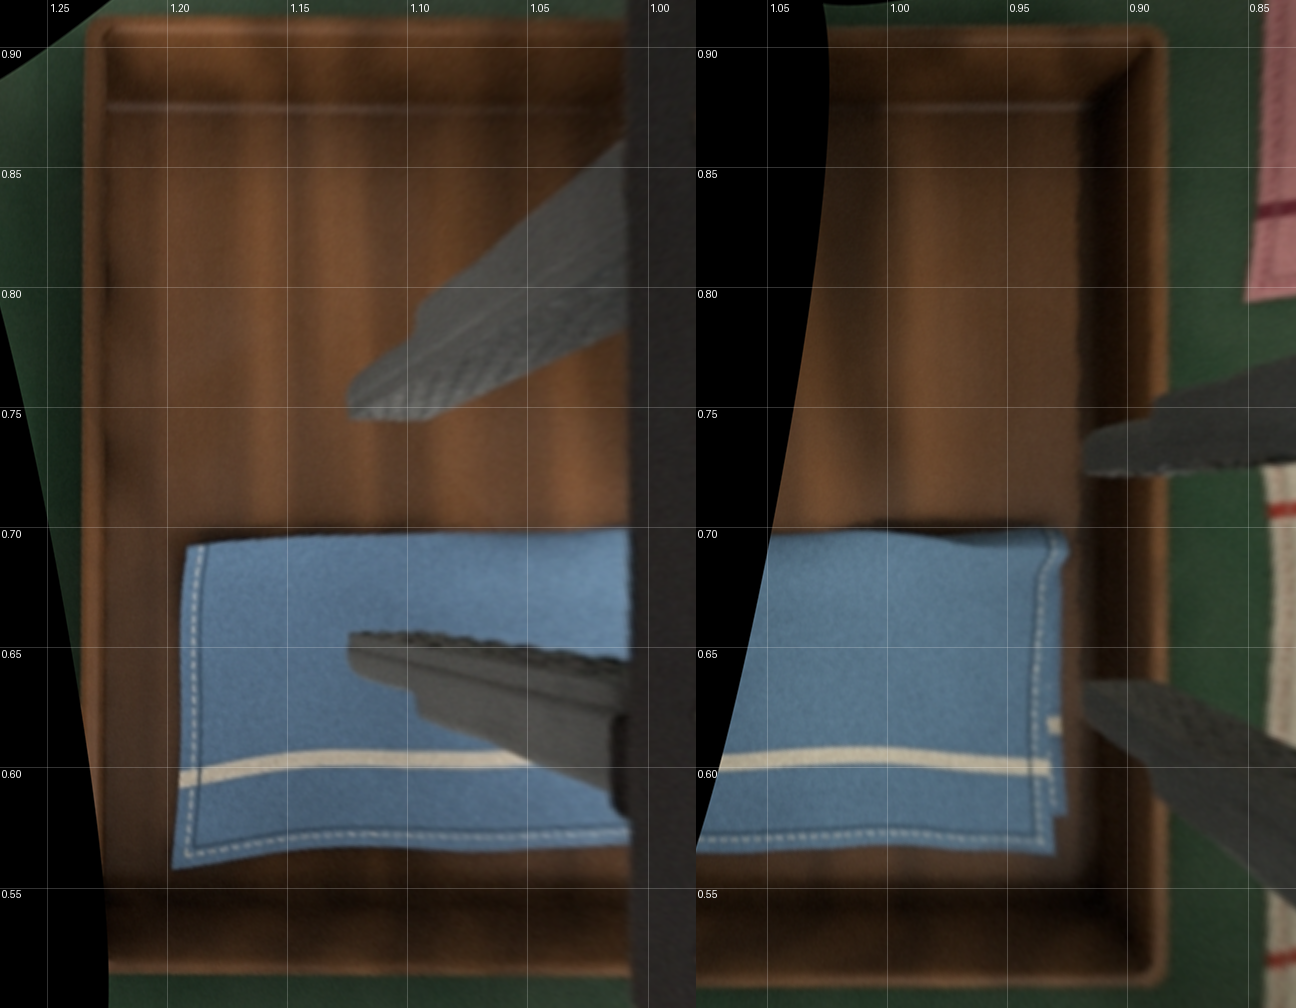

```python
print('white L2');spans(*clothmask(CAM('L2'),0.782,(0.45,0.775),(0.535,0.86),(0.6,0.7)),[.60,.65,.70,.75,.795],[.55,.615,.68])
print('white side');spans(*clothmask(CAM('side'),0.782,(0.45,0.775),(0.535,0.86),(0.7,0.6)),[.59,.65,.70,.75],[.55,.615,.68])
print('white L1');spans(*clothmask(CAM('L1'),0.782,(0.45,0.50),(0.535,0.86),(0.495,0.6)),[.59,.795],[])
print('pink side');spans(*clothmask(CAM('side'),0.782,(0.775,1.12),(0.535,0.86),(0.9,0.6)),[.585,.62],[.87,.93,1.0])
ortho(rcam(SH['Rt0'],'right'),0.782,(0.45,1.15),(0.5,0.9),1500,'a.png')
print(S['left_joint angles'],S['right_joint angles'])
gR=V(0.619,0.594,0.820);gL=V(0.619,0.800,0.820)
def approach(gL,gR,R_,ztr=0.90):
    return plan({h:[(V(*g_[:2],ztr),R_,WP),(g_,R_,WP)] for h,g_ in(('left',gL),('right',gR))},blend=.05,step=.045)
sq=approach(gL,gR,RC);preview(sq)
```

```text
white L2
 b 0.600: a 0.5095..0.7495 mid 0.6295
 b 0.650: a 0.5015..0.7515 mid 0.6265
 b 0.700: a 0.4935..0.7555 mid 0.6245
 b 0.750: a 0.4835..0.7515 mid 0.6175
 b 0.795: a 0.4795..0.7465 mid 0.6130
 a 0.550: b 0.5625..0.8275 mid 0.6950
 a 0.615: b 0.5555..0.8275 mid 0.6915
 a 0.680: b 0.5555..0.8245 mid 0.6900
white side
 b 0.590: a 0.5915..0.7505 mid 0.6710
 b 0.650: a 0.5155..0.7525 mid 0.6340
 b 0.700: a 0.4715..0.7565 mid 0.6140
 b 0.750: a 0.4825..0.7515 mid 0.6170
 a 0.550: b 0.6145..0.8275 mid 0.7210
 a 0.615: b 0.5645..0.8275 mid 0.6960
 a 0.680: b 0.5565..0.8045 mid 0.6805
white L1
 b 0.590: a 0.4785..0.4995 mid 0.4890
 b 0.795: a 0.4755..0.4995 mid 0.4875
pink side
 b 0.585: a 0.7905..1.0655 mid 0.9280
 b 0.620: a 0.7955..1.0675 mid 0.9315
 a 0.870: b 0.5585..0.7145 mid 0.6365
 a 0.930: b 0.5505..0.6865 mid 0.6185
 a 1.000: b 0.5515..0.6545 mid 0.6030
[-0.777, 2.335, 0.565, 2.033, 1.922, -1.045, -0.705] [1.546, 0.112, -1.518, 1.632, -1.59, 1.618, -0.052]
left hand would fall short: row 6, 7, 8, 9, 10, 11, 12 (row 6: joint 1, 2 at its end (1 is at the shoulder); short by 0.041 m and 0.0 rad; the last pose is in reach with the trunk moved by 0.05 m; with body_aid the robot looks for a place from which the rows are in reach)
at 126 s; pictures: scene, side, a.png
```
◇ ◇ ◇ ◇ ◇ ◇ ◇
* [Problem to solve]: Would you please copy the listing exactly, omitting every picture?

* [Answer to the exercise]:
```python
print('white L2');spans(*clothmask(CAM('L2'),0.782,(0.45,0.775),(0.535,0.86),(0.6,0.7)),[.60,.65,.70,.75,.795],[.55,.615,.68])
print('white side');spans(*clothmask(CAM('side'),0.782,(0.45,0.775),(0.535,0.86),(0.7,0.6)),[.59,.65,.70,.75],[.55,.615,.68])
print('white L1');spans(*clothmask(CAM('L1'),0.782,(0.45,0.50),(0.535,0.86),(0.495,0.6)),[.59,.795],[])
print('pink side');spans(*clothmask(CAM('side'),0.782,(0.775,1.12),(0.535,0.86),(0.9,0.6)),[.585,.62],[.87,.93,1.0])
ortho(rcam(SH['Rt0'],'right'),0.782,(0.45,1.15),(0.5,0.9),1500,'a.png')
print(S['left_joint angles'],S['right_joint angles'])
gR=V(0.619,0.594,0.820);gL=V(0.619,0.800,0.820)
def approach(gL,gR,R_,ztr=0.90):
    return plan({h:[(V(*g_[:2],ztr),R_,WP),(g_,R_,WP)] for h,g_ in(('left',gL),('right',gR))},blend=.05,step=.045)
sq=approach(gL,gR,RC);preview(sq)
```

```text
white L2
 b 0.600: a 0.5095..0.7495 mid 0.6295
 b 0.650: a 0.5015..0.7515 mid 0.6265
 b 0.700: a 0.4935..0.7555 mid 0.6245
 b 0.750: a 0.4835..0.7515 mid 0.6175
 b 0.795: a 0.4795..0.7465 mid 0.6130
 a 0.550: b 0.5625..0.8275 mid 0.6950
 a 0.615: b 0.5555..0.8275 mid 0.6915
 a 0.680: b 0.5555..0.8245 mid 0.6900
white side
 b 0.590: a 0.5915..0.7505 mid 0.6710
 b 0.650: a 0.5155..0.7525 mid 0.6340
 b 0.700: a 0.4715..0.7565 mid 0.6140
 b 0.750: a 0.4825..0.7515 mid 0.6170
 a 0.550: b 0.6145..0.8275 mid 0.7210
 a 0.615: b 0.5645..0.8275 mid 0.6960
 a 0.680: b 0.5565..0.8045 mid 0.6805
white L1
 b 0.590: a 0.4785..0.4995 mid 0.4890
 b 0.795: a 0.4755..0.4995 mid 0.4875
pink side
 b 0.585: a 0.7905..1.0655 mid 0.9280
 b 0.620: a 0.7955..1.0675 mid 0.9315
 a 0.870: b 0.5585..0.7145 mid 0.6365
 a 0.930: b 0.5505..0.6865 mid 0.6185
 a 1.000: b 0.5515..0.6545 mid 0.6030
[-0.777, 2.335, 0.565, 2.033, 1.922, -1.045, -0.705] [1.546, 0.112, -1.518, 1.632, -1.59, 1.618, -0.052]
left hand would fall short: row 6, 7, 8, 9, 10, 11, 12 (row 6: joint 1, 2 at its end (1 is at the shoulder); short by 0.041 m and 0.0 rad; the last pose is in reach with the trunk moved by 0.05 m; with body_aid the robot looks for a place from which the rows are in reach)
at 126 s; pictures: scene, side, a.png
```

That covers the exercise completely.